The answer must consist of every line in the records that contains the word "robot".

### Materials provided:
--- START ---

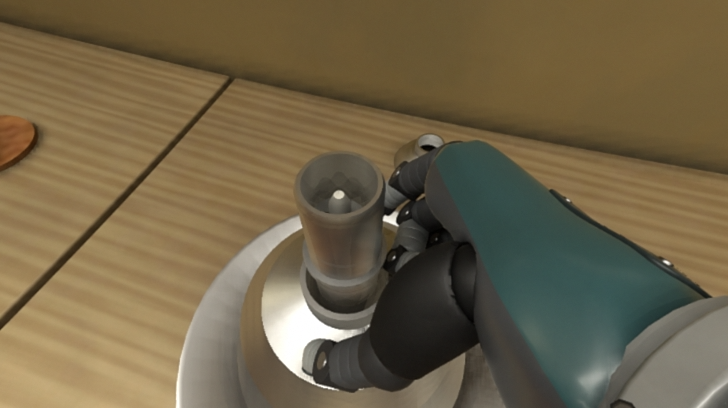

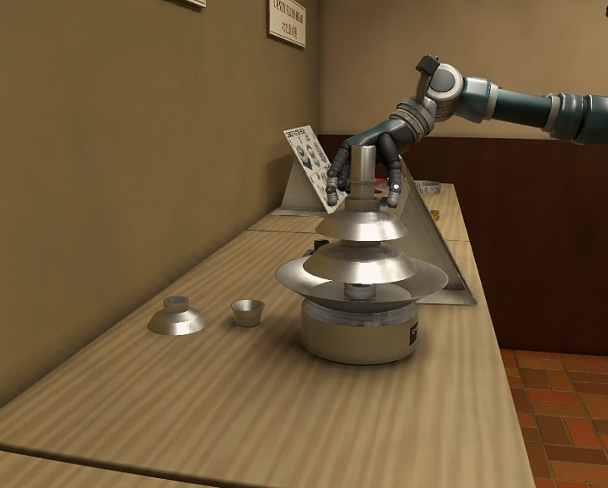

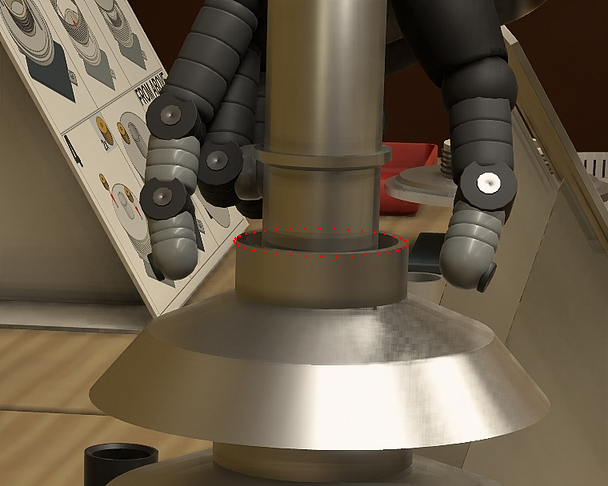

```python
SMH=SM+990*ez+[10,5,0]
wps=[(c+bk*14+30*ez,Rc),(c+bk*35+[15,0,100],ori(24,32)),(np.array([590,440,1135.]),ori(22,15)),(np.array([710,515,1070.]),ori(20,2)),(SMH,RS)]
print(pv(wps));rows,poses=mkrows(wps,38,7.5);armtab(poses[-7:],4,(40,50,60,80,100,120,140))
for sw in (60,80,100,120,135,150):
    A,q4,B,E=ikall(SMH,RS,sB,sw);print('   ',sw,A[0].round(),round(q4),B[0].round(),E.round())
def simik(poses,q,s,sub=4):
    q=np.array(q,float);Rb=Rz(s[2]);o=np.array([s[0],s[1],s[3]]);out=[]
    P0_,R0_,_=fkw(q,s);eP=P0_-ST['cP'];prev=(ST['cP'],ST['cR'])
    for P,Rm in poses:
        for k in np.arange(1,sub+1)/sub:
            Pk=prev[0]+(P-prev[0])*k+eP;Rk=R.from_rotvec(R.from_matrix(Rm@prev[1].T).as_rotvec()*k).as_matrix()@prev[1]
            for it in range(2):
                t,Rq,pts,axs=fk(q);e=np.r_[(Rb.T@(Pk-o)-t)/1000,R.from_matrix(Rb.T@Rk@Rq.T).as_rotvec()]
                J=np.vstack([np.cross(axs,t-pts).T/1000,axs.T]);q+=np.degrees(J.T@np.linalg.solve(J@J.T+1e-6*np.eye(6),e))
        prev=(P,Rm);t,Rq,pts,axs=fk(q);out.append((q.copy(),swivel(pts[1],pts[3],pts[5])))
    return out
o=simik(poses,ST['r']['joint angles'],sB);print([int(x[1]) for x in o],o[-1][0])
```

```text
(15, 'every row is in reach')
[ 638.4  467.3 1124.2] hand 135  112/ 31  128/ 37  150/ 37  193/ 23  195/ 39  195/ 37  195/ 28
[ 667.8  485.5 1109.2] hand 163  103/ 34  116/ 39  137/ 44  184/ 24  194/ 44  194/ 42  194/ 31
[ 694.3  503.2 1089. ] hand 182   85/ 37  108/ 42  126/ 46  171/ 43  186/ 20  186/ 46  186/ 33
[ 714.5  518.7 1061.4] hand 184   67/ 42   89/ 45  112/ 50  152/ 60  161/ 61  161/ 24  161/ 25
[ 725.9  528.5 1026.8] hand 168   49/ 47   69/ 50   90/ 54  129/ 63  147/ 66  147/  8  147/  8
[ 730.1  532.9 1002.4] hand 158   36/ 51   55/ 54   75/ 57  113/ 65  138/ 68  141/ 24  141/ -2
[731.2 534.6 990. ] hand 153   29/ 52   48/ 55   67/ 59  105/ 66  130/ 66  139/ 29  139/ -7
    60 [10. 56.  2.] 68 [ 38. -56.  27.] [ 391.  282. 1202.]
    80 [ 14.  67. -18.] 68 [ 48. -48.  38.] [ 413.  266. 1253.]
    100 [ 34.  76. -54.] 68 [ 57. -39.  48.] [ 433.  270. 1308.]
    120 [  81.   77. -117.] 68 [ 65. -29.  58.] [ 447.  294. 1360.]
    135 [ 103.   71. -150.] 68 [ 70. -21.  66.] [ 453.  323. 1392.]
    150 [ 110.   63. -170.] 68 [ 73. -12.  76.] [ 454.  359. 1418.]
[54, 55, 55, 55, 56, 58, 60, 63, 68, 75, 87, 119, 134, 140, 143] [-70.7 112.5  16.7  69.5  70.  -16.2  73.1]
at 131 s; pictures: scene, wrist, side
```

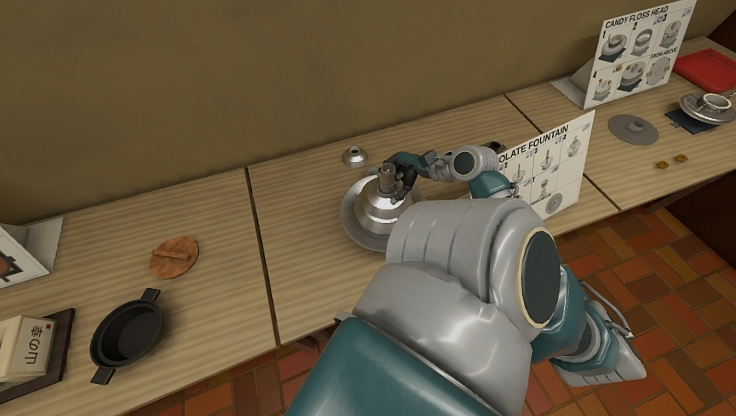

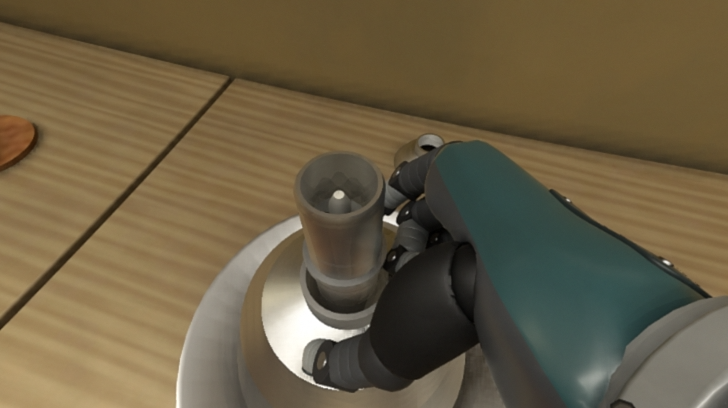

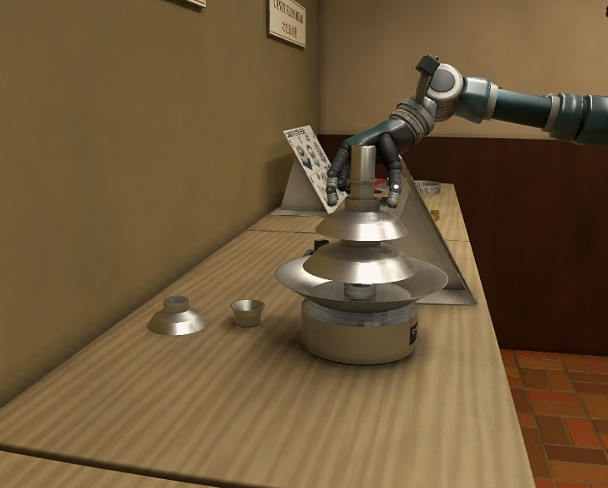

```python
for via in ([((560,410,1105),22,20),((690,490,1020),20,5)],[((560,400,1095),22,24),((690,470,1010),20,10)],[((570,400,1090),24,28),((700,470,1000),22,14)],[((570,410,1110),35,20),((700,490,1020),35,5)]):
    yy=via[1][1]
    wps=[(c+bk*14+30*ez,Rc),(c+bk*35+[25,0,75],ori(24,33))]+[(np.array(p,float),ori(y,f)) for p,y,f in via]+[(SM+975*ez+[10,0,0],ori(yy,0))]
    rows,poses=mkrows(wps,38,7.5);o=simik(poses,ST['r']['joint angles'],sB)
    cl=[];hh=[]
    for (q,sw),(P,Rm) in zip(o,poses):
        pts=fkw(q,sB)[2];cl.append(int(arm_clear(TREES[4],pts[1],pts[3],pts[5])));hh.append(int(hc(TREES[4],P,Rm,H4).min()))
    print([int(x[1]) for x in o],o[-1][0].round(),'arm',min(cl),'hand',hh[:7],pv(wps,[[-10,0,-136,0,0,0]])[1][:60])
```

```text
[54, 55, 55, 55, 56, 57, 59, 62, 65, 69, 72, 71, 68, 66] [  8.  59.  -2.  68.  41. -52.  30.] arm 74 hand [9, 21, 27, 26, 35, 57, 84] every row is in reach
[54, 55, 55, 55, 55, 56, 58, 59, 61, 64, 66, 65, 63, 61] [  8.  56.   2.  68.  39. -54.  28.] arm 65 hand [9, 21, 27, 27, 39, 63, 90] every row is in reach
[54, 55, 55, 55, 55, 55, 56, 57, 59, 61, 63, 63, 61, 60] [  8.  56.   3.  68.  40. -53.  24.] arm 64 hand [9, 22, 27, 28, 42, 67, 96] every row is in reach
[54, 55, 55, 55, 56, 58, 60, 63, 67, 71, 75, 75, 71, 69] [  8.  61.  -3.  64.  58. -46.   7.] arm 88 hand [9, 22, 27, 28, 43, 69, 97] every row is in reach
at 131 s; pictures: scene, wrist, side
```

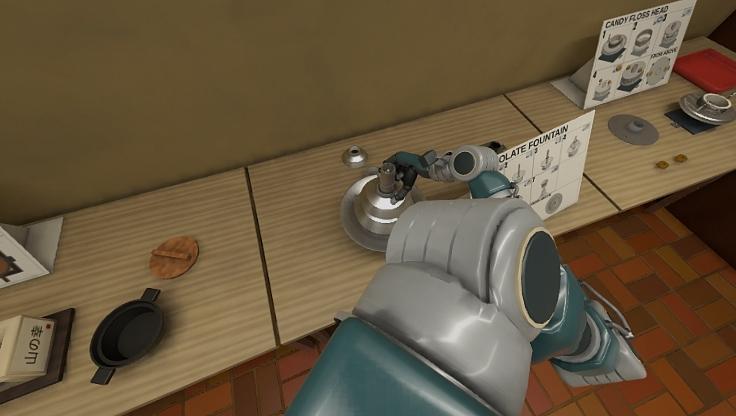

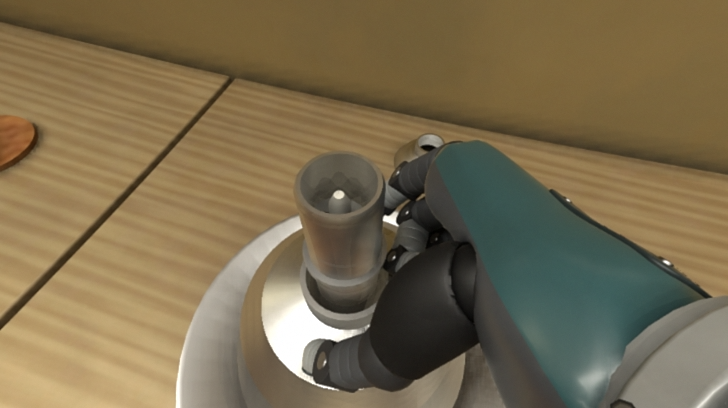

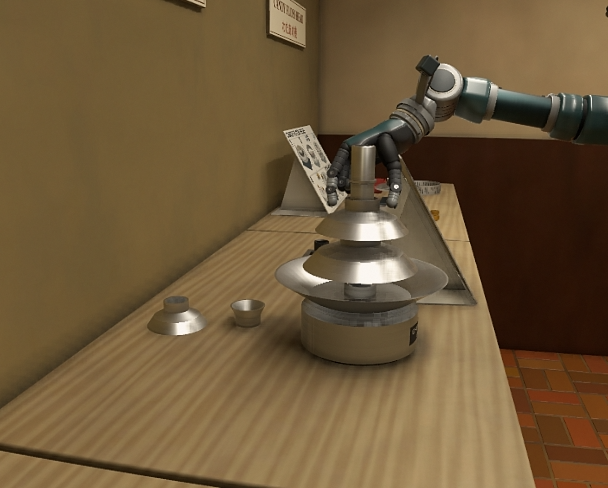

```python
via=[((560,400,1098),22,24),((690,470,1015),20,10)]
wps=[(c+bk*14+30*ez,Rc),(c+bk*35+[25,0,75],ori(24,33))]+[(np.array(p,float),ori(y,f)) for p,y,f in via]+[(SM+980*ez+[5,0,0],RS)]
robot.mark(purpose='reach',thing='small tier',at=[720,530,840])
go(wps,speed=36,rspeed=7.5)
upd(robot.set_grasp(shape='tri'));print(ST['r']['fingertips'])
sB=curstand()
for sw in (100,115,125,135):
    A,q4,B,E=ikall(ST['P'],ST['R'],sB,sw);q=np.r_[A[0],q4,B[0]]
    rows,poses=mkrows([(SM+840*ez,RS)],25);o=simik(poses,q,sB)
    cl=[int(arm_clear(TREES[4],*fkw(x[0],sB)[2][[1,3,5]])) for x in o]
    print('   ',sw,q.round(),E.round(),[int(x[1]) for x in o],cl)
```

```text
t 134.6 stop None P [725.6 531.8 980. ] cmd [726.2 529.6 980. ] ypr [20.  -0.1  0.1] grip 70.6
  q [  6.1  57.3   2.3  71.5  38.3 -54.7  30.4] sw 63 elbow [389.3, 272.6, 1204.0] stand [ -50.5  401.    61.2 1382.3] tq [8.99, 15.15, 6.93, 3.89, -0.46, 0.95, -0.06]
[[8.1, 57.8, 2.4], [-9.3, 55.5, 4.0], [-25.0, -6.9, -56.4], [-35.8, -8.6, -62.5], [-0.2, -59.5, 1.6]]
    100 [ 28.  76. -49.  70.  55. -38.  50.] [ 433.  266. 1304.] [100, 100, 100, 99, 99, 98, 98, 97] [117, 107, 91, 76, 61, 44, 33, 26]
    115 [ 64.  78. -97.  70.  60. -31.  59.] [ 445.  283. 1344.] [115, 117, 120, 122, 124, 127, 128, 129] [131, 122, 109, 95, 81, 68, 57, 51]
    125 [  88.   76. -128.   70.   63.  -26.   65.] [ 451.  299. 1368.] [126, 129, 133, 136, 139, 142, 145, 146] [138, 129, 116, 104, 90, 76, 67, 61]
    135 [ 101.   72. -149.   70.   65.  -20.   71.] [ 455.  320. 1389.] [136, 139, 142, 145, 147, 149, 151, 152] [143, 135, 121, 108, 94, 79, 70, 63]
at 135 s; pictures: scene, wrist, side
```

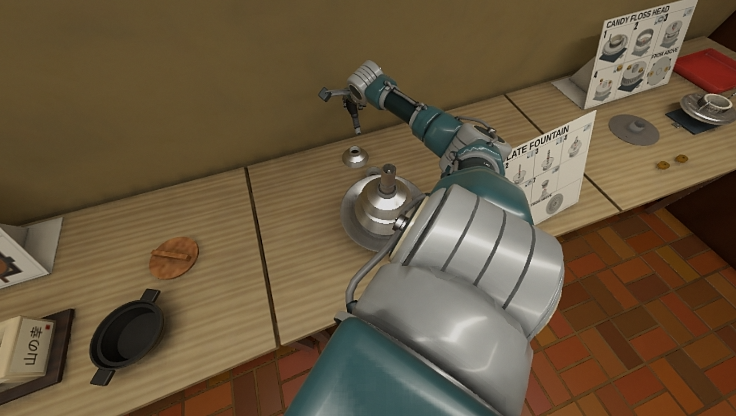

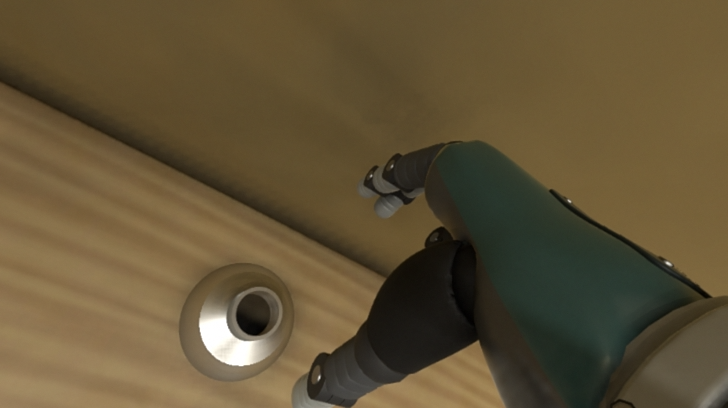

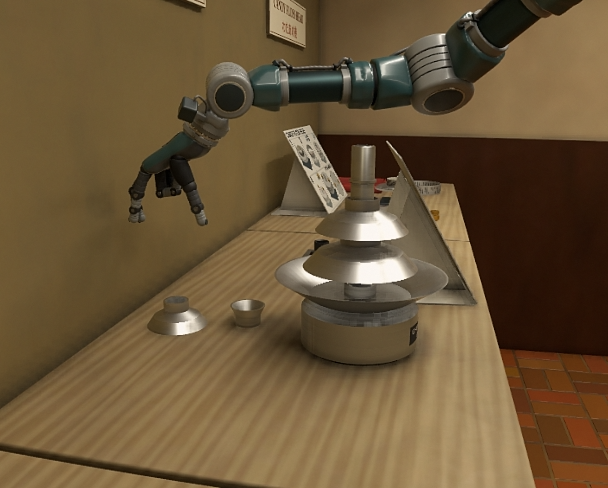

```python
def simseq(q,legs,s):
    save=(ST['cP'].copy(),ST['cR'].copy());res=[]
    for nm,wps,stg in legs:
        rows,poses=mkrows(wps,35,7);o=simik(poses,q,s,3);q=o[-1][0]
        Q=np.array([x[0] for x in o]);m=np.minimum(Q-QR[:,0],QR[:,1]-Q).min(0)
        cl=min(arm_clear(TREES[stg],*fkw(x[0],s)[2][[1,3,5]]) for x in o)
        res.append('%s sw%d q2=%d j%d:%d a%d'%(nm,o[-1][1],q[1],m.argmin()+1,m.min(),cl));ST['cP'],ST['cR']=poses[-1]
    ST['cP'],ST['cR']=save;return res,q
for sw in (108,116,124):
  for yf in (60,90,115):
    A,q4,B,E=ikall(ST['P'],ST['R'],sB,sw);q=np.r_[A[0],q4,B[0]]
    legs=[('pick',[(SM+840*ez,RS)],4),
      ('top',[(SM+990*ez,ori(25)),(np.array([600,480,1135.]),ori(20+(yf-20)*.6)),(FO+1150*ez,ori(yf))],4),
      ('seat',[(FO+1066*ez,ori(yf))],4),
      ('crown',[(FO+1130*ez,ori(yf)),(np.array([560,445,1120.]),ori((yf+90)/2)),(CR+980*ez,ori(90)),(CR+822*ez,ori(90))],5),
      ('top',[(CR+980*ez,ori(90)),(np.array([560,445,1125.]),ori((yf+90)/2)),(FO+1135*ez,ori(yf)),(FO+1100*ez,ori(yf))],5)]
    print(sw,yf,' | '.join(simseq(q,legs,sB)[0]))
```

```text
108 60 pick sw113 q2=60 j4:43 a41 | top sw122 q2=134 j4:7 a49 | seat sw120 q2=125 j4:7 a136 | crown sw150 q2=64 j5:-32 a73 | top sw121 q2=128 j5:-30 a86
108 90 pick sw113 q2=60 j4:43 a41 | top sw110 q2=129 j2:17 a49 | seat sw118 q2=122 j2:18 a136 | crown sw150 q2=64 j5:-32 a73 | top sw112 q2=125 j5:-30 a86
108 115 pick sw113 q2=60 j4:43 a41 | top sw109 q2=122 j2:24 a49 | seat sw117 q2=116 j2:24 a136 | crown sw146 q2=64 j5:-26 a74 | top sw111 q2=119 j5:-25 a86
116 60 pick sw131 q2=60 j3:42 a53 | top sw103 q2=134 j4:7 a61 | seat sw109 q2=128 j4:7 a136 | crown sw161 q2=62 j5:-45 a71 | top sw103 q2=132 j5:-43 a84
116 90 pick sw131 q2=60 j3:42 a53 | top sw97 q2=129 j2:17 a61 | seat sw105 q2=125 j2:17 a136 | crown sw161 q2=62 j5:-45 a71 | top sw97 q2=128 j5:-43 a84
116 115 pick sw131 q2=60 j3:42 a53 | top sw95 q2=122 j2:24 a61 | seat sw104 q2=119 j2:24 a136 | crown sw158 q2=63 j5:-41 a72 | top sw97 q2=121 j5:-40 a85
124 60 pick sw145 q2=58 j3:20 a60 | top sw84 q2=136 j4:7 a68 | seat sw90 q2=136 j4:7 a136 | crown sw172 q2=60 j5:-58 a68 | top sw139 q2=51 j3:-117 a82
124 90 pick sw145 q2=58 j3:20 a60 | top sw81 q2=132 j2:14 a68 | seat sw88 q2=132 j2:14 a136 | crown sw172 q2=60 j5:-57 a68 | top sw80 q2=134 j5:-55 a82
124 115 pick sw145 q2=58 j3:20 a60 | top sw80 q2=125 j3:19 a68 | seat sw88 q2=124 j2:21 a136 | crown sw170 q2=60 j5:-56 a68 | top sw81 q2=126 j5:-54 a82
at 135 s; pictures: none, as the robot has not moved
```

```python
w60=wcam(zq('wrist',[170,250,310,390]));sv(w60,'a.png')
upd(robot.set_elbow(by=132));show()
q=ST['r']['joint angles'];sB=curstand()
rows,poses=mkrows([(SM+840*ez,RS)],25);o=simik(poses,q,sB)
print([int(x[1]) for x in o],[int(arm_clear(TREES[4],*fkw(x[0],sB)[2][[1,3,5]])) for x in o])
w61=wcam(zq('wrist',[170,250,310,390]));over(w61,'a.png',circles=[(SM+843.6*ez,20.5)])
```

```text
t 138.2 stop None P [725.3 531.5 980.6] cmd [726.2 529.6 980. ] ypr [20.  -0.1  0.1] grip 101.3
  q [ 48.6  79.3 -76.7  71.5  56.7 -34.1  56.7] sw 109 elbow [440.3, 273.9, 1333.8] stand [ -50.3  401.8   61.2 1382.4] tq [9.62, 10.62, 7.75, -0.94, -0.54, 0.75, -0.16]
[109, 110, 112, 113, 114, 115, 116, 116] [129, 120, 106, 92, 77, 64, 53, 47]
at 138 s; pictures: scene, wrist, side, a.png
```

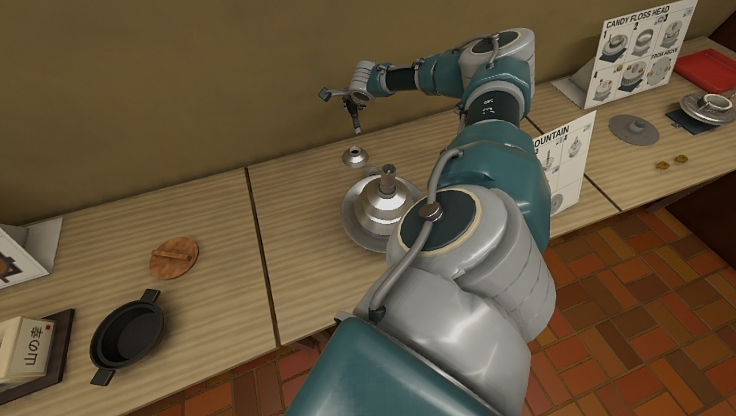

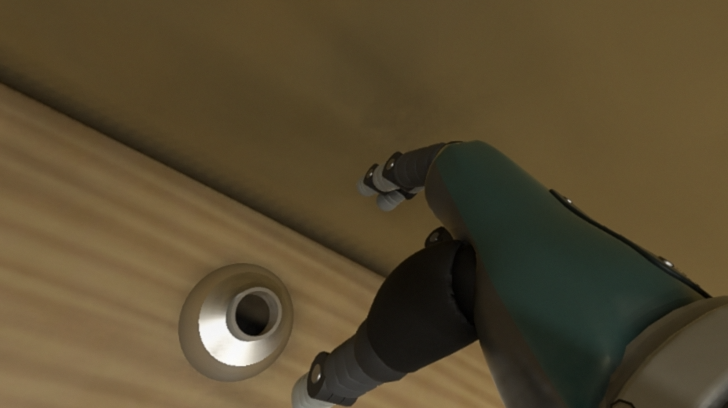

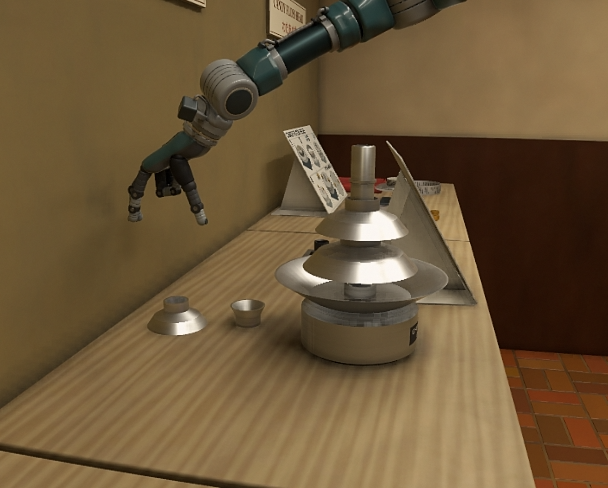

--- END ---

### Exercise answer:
robot.mark(purpose='reach',thing='small tier',at=[720,530,840])
upd(robot.set_grasp(shape='tri'));print(ST['r']['fingertips'])
at 135 s; pictures: none, as the robot has not moved
upd(robot.set_elbow(by=132));show()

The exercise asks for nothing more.